SEM Observations of the Corn Bran Samples

Scanning electron microscopy was used to investigate the morphological changes in the untreated and pretreated corn bran samples. The SEM images of the various corn bran samples (Fig. 2) revealed that the raw corn bran sample surface was smooth, tight, and contiguous.

Fig. 2. SEM images of the untreated corn bran sample (a), pretreated sample at 110 °C (b), and pretreated sample at 180 °C (c)

In comparison, the twin-screw extrusion pretreatment undoubtedly changed the surface structures of the corn bran samples. Clearly, the surface of the pretreated corn bran samples showed extensive irregular pore structures and the fibers were relatively loose compared to that of the untreated corn bran. Due to the improvement of the accessibility to solvents, it would be very useful for the further degradation of corn bran to produce a high yield of polysaccharides (Liu et al. 2011; Wang et al. 2016).

XRD and FTIR Analysis of the Corn Bran Samples

Unlike the hemicelluloses, which are amorphous in nature, cellulose includes both the amorphous and crystalline domains in its structure. The crystalline structure of cellulose in corn bran samples before and after pretreatment was investigated by XRD. The XRD diffractograms are listed in Fig. 3A. All of the diffractograms showed a sharp peak and a small peak at 21.5° and 34.9°, which represented the diffraction planes of (002) and (040), respectively, are characteristic of cellulose I (Cave 1997; Guo et al. 2016).

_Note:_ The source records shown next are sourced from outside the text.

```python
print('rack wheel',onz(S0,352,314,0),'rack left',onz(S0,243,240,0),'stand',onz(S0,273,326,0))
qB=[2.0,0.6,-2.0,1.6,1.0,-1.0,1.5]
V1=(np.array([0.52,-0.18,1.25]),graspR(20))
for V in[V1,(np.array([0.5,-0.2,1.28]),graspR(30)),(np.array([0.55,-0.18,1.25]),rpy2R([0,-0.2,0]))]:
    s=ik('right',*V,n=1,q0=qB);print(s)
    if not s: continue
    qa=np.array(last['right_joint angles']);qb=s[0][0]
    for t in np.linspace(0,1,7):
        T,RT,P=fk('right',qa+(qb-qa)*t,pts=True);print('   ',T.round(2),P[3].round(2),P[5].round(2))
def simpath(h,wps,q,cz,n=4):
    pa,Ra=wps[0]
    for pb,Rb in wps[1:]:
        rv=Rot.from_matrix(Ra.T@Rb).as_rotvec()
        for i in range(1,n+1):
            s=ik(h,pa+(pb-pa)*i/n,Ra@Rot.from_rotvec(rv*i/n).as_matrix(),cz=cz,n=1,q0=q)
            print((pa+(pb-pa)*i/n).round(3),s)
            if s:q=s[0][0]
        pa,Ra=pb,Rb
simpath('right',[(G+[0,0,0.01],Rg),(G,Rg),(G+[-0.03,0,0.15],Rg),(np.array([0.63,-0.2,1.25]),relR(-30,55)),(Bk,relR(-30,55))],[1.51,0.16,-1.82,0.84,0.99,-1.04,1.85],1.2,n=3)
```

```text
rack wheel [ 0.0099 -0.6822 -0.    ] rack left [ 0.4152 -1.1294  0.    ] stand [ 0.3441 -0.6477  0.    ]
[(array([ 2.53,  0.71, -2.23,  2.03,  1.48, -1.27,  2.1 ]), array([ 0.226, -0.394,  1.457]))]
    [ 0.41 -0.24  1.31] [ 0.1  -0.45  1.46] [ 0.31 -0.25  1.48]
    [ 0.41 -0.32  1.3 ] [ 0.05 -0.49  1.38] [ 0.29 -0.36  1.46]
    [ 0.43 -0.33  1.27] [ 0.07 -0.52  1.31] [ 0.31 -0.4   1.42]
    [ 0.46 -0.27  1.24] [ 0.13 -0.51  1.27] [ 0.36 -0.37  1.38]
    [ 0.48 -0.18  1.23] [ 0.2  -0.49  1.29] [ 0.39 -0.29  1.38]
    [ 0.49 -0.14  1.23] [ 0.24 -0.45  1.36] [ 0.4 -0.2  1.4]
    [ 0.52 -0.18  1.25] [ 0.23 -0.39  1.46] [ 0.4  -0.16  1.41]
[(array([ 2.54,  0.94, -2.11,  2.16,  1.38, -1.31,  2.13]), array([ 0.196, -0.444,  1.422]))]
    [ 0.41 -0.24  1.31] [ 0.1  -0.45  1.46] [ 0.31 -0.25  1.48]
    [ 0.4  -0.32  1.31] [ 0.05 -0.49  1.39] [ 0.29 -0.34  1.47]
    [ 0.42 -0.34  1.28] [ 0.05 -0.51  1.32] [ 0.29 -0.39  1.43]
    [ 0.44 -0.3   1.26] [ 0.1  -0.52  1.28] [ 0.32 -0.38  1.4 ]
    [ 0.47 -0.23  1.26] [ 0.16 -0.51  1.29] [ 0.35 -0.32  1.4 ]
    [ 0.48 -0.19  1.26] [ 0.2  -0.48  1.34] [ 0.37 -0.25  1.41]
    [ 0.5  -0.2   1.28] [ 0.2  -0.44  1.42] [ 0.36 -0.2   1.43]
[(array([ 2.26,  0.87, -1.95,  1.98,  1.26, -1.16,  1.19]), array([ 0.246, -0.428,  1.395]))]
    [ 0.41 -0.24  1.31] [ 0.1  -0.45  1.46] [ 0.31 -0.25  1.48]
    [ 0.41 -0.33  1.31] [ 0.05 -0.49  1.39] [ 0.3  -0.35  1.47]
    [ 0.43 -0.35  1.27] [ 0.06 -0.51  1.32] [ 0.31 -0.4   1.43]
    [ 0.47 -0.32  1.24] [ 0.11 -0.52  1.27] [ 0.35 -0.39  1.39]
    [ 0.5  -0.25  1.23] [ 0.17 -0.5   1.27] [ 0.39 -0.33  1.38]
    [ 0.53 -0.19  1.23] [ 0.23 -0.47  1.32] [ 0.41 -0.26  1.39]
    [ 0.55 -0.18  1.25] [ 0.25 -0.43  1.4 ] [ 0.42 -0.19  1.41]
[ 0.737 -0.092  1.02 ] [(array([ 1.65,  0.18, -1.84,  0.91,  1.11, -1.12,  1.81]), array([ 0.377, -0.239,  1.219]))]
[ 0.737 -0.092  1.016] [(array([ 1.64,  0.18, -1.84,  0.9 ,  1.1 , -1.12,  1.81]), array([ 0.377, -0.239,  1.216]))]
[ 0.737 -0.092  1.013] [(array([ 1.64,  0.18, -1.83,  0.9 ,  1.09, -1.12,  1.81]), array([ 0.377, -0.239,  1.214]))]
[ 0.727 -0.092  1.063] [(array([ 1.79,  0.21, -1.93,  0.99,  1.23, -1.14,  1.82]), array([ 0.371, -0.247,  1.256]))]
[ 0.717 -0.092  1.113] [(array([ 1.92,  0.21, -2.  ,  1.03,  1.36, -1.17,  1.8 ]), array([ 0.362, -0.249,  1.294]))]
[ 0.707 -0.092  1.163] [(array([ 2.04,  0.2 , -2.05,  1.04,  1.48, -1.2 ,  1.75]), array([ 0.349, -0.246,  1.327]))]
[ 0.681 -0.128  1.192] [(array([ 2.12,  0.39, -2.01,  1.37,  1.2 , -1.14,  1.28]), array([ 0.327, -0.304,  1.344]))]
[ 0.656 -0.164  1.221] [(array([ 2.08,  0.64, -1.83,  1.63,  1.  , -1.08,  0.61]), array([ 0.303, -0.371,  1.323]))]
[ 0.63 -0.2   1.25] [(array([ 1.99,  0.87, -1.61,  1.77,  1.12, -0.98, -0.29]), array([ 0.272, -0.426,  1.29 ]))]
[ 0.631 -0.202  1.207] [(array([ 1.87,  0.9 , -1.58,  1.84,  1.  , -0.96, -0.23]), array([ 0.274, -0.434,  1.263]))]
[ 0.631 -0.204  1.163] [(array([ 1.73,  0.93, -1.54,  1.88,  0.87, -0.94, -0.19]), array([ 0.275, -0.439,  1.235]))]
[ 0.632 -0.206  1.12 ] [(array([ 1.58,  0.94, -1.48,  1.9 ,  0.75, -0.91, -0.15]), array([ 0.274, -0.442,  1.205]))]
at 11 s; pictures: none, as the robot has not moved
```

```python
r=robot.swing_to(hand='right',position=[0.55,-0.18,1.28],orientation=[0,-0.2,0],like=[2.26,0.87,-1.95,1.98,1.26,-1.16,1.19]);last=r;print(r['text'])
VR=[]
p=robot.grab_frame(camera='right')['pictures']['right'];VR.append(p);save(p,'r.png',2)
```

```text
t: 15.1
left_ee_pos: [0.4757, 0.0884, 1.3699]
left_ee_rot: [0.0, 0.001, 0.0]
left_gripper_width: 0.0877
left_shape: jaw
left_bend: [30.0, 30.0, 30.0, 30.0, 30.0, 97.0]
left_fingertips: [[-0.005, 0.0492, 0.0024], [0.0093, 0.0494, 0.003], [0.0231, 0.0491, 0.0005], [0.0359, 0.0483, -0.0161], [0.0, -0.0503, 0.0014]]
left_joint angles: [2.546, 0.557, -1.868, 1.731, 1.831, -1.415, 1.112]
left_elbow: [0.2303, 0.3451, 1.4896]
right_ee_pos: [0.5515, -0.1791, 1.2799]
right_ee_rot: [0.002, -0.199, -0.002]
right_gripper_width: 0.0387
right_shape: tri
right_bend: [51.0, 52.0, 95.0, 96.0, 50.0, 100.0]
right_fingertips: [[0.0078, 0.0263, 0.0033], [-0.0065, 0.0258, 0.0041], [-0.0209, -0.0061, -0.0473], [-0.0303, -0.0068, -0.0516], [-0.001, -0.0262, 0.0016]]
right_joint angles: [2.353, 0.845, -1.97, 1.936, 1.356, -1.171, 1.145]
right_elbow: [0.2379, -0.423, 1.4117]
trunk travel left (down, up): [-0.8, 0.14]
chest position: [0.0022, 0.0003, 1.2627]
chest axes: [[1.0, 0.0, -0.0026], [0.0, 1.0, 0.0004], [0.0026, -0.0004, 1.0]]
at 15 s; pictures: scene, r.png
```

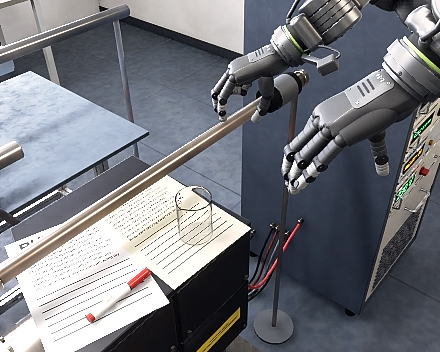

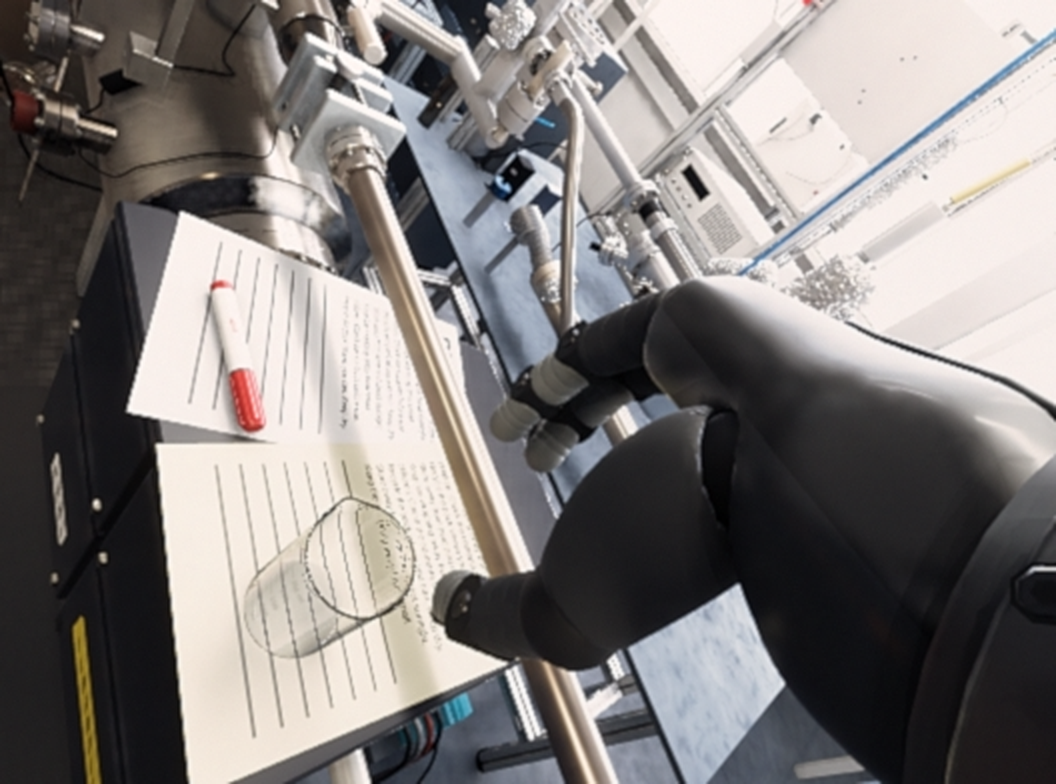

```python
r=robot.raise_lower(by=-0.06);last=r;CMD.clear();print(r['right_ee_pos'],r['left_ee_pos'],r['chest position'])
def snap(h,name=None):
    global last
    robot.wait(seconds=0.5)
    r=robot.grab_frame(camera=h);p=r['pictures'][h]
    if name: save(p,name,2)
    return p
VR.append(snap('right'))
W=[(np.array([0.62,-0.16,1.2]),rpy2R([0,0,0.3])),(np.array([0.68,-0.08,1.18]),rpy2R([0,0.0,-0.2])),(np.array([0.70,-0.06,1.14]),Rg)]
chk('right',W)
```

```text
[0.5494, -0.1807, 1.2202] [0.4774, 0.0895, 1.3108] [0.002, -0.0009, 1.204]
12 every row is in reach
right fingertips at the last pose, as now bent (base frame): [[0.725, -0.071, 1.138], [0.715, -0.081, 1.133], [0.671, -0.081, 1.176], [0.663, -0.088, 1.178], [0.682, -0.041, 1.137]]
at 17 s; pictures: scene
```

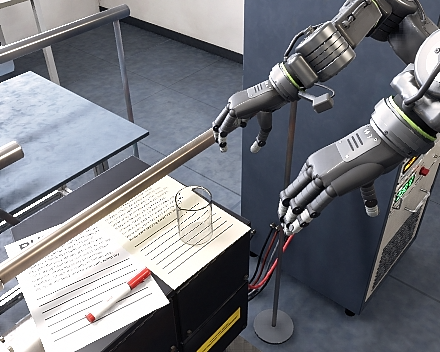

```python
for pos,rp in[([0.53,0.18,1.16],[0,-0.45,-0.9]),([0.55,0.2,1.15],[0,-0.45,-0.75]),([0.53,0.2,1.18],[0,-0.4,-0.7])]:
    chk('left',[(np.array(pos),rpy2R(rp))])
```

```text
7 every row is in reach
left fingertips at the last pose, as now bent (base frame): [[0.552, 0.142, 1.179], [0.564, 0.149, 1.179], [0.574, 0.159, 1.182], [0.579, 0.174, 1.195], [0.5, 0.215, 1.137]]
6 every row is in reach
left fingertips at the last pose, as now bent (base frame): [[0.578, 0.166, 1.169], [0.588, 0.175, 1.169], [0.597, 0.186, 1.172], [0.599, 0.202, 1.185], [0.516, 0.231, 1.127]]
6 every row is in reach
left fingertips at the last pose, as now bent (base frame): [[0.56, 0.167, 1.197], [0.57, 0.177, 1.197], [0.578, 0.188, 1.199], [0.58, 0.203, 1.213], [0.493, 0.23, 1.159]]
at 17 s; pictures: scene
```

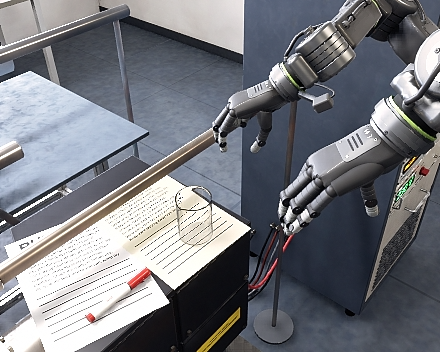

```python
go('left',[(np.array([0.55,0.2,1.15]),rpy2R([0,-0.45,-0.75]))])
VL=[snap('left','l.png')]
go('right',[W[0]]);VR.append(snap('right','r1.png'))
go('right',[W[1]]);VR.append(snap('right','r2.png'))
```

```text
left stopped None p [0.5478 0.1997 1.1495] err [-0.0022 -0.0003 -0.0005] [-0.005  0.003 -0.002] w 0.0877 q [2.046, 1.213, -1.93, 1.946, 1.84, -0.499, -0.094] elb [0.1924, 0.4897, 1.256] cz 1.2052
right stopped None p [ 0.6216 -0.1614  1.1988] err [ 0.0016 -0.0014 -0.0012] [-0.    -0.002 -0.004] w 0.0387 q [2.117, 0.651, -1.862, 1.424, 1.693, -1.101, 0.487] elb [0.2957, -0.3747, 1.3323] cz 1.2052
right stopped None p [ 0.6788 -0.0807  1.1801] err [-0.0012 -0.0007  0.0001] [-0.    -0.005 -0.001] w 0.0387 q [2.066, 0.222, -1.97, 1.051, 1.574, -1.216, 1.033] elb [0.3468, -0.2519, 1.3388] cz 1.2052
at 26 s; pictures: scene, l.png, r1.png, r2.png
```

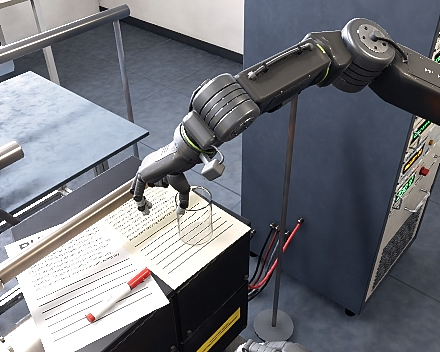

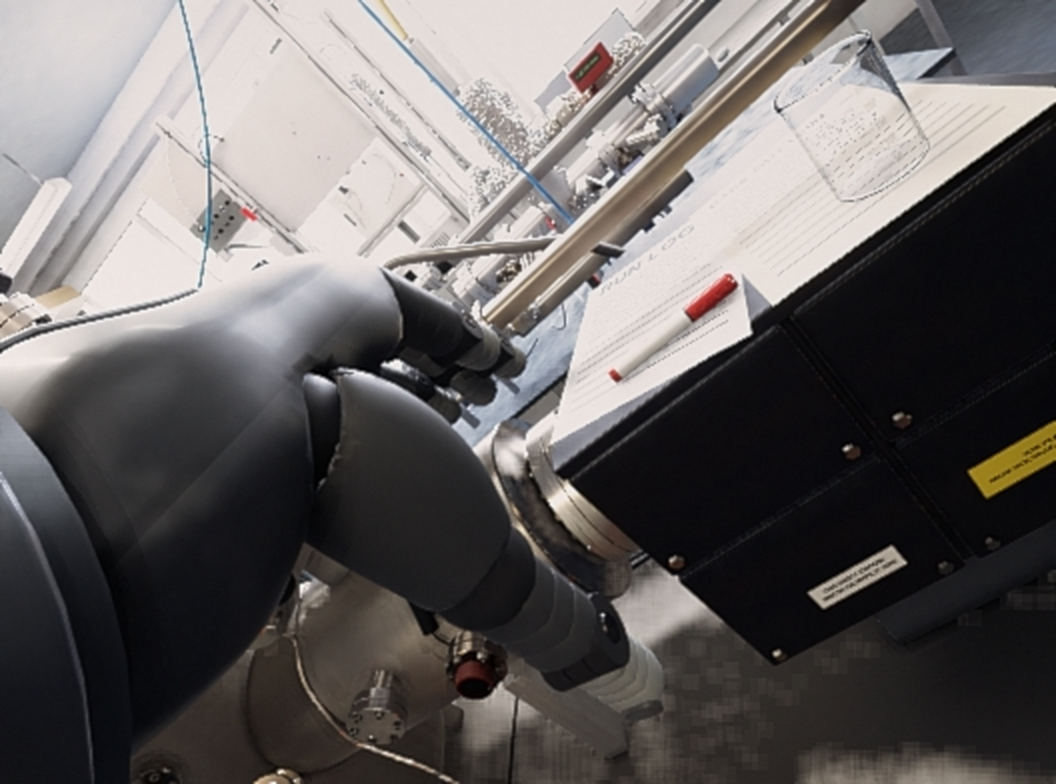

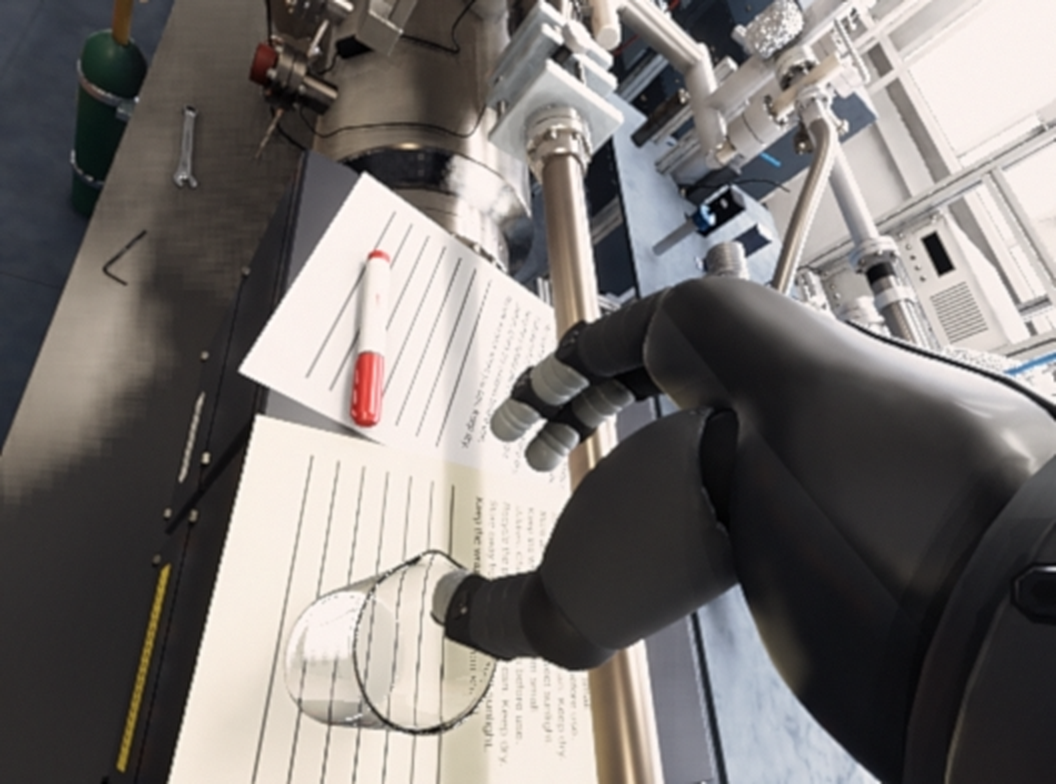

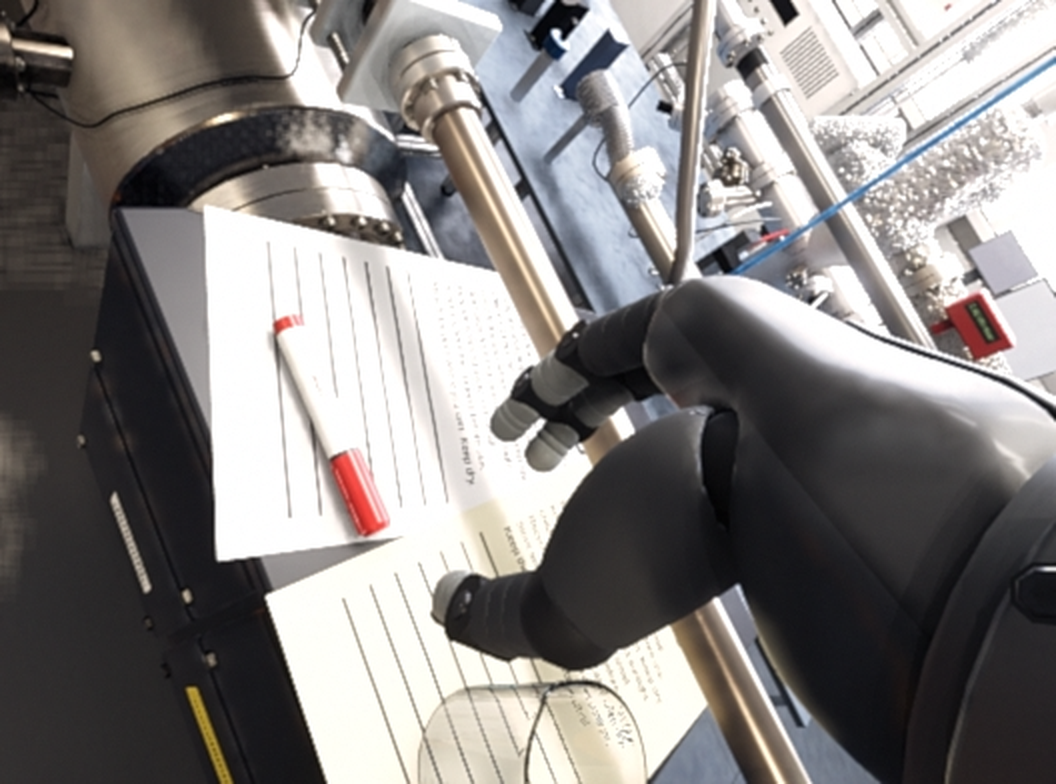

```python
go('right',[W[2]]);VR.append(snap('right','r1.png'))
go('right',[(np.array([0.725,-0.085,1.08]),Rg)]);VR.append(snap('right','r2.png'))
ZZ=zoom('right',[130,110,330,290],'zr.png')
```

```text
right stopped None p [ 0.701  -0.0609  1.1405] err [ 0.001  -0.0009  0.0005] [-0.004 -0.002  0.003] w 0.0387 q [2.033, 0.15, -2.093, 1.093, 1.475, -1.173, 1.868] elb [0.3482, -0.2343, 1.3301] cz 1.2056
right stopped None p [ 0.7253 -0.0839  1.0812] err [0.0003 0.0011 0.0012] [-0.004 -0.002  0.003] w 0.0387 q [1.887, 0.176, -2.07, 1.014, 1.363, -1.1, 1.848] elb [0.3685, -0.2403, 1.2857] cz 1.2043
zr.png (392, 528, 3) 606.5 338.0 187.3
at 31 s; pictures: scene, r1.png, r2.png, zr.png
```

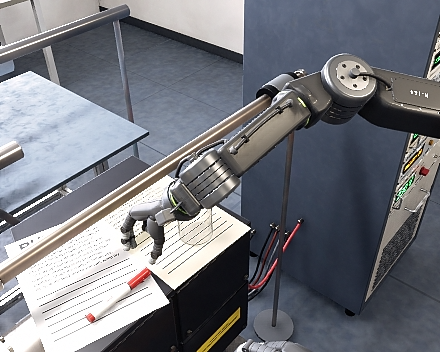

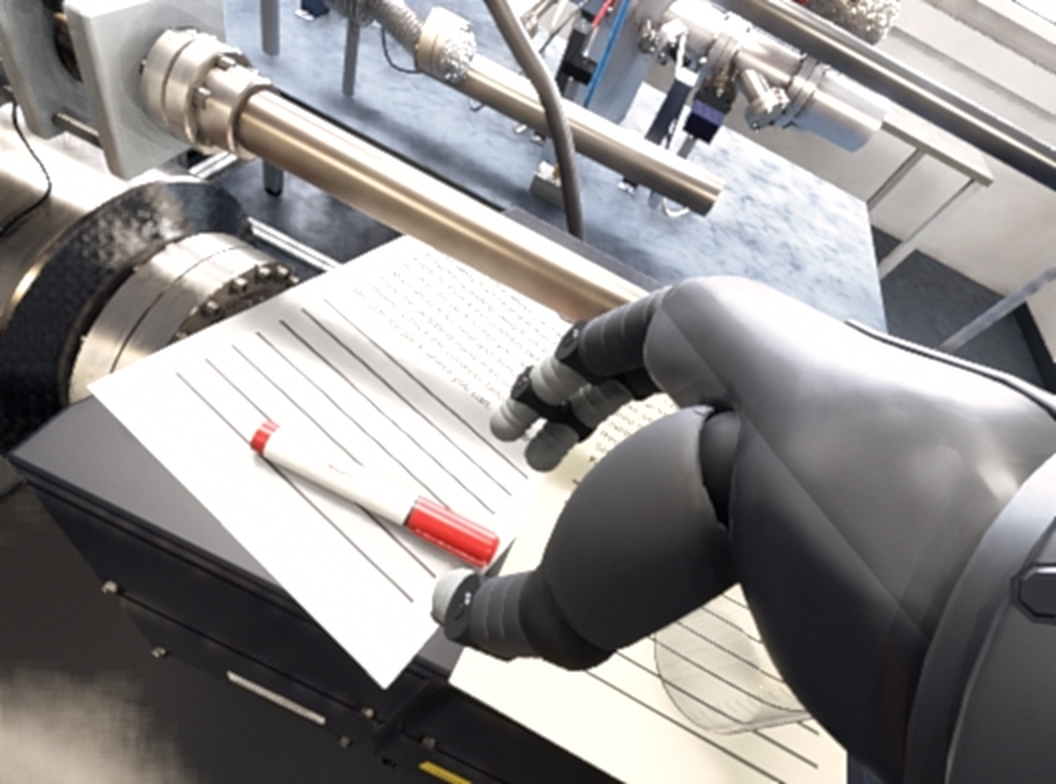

A weak peak in the diffraction pattern of typical cellulose I was not clearly observed in Fig. 3A, which could have been overlapped with the big peak at 21.5°. The results indicated that the low crystalline structure in the cellulose of these corn bran samples could have been easily degraded during the hydrothermal treatment process. Comparatively, after pretreatment, there was a decrease in the intensity of the (002) reflection, especially in the sample pretreated at 110 °C.

The higher intensity of the (002) reflection in the sample pretreated at 180 °C as compared with that of 110 °C might be due to a more significant breakdown of the amorphous cellulose under the pretreatment condition. Interestingly, the (040) reflection experienced no obvious change in the three samples, which indicated that the cellulose molecular chains in the corn bran samples remained largely unaffected by the twin-screw extrusion.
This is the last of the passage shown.